I.2.2.
Discrimination statistique et stéréotypes
Dans ces modèles, les employeurs ne basent plus leurs
décisions d'embauche sur des signaux individuels dont la
fiabilité diffère entre les hommes et les femmes, mais sur des
idées préconçues des performances des groupes. Le
comportement des employeurs sera alors dicté par des
stéréotypes. En effet, si les employeurs pensent qu'en moyenne
les femmes sont moins qualifiées, ou plus susceptibles de quitter leur
emploi que les hommes, et que le coût d'une information
complémentaire sur chaque candidate est excessif, alors ils auront des
comportements discriminatoires envers les femmes. Les employeurs ont des
préjugés sur les compétences des deux sexes qui peuvent
provenir de leur expérience personnelle antérieure, de
données statistiques ou de purs préjugés ne reposant sur
aucun fait concret. Les perceptions des employeurs vont handicaper les femmes
qui désirent véritablement faire carrière et participer
continûment au marché du travail et donc engendrer leur
discrimination. Ainsi, comme l'explique C.Sofer si la plupart des employeurs
pensent que les femmes ont en moyenne un plus faible attachement au
marché du travail, elles se verront non seulement attribuer des salaires
moins importants que les hommes, mais recevront également peu d'offres
d'emplois pour des postes qui nécessitent une formation intensive
financée par l'Etat.
Ce sont donc les hommes qui se verront offrir les emplois les
plus qualifiés. Cette discrimination s'efface dans le long terme si les
à priori des employeurs ne sont pas justifiés et que ces derniers
constatent que les femmes sont autant attachées au marché que
les hommes. Les écarts de salaires peuvent aussi perdurer dans le cas
où les femmes qui anticipent les comportements discriminatoires des
employeurs, seront moins incitées à investir en formation et
seront alors moins productives que les hommes. Ainsi, les prophéties des
employeurs deviennent «auto-réalisatrices» et conduisent au
renforcement des stéréotypes initiaux. Ces idées sont par
la suite, reprises dans des modélisations plus complexes et plus
réalistes. Les employeurs vont assigner un travailleur à un
emploi qualifié ou non qualifié en se basant sur deux
critères : des idées préconçues sur les
distributions de productivité respectives des deux sexes, et un signal
imparfait des qualifications. L'hypothèse centrale pour les
différences hommes/femmes est que les employeurs ont des
«stéréotypes négatifs» à l'encontre des
femmes, c'est-à-dire qu'ils pensent que les femmes sont de
manière générale moins qualifiées que les hommes.
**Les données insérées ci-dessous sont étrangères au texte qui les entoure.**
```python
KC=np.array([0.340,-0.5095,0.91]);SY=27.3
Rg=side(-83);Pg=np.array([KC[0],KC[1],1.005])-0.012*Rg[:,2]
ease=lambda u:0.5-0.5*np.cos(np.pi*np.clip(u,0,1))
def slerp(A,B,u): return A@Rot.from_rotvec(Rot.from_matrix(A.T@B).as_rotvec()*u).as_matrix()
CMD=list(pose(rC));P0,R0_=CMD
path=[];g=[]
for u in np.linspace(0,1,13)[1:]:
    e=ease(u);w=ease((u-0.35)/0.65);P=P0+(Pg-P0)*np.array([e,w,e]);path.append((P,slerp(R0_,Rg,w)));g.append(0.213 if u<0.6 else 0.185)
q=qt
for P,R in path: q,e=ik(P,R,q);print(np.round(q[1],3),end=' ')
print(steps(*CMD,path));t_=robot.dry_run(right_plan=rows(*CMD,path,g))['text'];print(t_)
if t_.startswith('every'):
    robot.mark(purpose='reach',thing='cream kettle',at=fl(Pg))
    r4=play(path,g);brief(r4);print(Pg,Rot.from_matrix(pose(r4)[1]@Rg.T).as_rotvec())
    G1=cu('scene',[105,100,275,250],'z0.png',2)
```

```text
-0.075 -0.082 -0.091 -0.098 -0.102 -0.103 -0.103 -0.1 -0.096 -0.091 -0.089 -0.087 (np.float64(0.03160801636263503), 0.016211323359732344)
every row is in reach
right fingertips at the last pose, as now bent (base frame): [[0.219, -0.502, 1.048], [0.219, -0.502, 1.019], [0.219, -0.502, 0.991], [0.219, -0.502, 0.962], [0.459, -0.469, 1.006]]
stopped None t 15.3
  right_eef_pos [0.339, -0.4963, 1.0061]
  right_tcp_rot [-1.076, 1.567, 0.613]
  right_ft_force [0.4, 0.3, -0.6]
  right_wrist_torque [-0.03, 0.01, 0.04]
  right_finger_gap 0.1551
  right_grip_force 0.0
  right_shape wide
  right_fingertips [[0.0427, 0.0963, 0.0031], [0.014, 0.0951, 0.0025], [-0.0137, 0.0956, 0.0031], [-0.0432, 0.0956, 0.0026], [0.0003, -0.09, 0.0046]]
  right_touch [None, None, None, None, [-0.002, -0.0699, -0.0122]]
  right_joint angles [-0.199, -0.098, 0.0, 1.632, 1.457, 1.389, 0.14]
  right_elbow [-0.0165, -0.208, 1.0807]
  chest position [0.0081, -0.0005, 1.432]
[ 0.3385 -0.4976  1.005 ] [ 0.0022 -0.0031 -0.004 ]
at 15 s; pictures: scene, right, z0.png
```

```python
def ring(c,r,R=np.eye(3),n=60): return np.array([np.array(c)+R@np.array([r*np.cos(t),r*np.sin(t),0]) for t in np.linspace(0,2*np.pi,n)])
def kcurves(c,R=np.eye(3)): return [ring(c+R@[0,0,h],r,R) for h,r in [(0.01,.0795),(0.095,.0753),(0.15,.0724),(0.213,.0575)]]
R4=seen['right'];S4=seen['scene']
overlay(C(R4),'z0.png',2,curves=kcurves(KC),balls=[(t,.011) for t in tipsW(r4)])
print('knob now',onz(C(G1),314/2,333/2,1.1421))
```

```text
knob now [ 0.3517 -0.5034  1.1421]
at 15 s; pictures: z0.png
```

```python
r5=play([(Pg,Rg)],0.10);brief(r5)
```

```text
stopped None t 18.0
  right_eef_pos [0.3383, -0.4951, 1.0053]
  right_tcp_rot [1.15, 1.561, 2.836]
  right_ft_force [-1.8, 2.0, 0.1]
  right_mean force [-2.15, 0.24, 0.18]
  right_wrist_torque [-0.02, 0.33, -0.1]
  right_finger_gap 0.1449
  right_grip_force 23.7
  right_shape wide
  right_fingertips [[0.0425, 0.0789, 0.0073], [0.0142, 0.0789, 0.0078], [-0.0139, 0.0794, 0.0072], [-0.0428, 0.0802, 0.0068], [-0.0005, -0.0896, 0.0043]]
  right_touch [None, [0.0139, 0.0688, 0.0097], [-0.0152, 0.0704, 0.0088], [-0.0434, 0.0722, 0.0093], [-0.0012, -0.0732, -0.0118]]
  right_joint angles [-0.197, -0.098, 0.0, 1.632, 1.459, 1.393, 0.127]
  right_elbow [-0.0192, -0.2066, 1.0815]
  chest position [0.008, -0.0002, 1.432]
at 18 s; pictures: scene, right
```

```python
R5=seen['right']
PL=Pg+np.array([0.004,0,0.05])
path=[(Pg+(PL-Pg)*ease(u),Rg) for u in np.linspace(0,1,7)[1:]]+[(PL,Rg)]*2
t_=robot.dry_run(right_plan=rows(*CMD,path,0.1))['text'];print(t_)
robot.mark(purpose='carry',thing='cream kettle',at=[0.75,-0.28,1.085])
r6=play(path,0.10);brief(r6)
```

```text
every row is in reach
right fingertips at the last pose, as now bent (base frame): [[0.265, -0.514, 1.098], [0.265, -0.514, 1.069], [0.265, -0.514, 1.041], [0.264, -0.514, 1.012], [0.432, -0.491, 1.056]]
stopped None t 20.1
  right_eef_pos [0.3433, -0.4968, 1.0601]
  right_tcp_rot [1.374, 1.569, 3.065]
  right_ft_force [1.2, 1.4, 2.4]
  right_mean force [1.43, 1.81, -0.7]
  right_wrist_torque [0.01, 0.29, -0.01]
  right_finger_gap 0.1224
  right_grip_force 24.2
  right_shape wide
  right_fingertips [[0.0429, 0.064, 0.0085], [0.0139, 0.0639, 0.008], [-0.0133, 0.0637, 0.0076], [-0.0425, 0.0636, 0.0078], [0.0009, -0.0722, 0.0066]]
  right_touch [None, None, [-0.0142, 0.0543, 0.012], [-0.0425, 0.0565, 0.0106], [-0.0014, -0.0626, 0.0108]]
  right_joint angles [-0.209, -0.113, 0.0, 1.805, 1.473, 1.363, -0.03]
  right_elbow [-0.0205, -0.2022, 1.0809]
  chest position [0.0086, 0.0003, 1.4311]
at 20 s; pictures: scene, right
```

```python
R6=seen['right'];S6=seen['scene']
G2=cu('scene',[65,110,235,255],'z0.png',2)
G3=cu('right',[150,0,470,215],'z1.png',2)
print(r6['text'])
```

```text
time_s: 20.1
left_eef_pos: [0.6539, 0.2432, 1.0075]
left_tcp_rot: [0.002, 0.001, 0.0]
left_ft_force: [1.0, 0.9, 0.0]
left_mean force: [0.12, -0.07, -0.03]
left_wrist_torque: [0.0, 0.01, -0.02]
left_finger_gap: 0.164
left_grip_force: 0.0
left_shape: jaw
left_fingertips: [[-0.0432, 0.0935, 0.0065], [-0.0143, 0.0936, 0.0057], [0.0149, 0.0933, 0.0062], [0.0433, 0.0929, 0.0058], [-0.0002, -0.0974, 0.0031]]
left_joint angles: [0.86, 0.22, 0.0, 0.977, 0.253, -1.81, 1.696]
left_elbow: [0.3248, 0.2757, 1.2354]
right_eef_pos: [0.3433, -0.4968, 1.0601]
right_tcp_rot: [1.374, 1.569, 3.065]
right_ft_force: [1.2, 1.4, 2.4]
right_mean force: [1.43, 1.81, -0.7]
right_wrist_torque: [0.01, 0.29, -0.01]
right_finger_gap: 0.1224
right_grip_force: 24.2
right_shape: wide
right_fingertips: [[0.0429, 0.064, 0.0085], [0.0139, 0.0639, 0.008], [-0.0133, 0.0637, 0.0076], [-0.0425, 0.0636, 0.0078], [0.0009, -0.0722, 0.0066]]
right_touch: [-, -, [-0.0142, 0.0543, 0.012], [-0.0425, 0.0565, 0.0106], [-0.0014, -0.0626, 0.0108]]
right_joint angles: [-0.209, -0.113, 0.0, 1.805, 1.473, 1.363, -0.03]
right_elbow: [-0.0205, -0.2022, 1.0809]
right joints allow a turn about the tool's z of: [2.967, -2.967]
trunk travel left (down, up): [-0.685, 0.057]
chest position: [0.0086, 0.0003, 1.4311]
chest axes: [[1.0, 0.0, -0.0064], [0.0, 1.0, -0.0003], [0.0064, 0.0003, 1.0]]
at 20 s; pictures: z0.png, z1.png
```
Moins de femmes que d'hommes, même à compétences
identiques, vont alors être embauchées dans les emplois
qualifiés. Des écarts de salaire moyen entre sexes vont alors
apparaître puisque les emplois qualifiés sont mieux payés
que les autres. De plus, les femmes vont être moins incitées
à investir dans la formation car le rendement de celle-ci,
c'est-à-dire le salaire anticipé, ne sera pas assez important
pour compenser son coût. En effet, les femmes n'obtenant pas les emplois
qualifiés, leur salaire n'est pas assez intéressant pour
compenser le coût de l'investissement en capital humain.
Finalement, la productivité des femmes est
inférieure à celle des hommes et les stéréotypes
des employeurs sont confirmés. D'où l'apparition d'un
écart de salaire moyen entre sexes, persistant à long terme. De
plus, des convictions incorrectes sur les capacités d'un groupe,
même temporaires, peuvent conduire à une discrimination
persistante, y compris quand les a priori des employeurs sont rapidement
modifiés et deviennent cohérents avec la réalité.
En effet, comme les employeurs croient que les femmes sont en moyenne moins
productives que les hommes, s'ils observent un niveau de production
élevé, ils auront plus tendance à l'attribuer à de
la chance dans le cas des femmes, et à de réelles
compétences dans le cas d'un homme. Ainsi, le modèle est une
synthèse entre les idées de discrimination par
préjugés et de discrimination par erreur de mesure.
La discrimination statistique explique donc le comportement
discriminatoire de l'employeur en se reposant sur l'hypothèse
d'imperfection de l'information. D'une part, la discrimination des femmes par
les employeurs est due à une différence dans la qualité de
l'information sur la productivité fournie par chaque sexe. Les signaux
de productivité sont moins fiables pour les femmes que pour les hommes.
Ces erreurs de mesure de la productivité entraînent donc des
salaires plus faibles pour les femmes. D'autre part, la discrimination des
femmes par les employeurs est due à des idées
préconçues des performances des groupes. Les employeurs ont des
préjugés sur les compétences des deux sexes et estiment
que celles des femmes sont moindres. Ces préjugés vont alors
menés à des comportements discriminatoires et entraîner des
écarts de salaires en défaveur des femmes.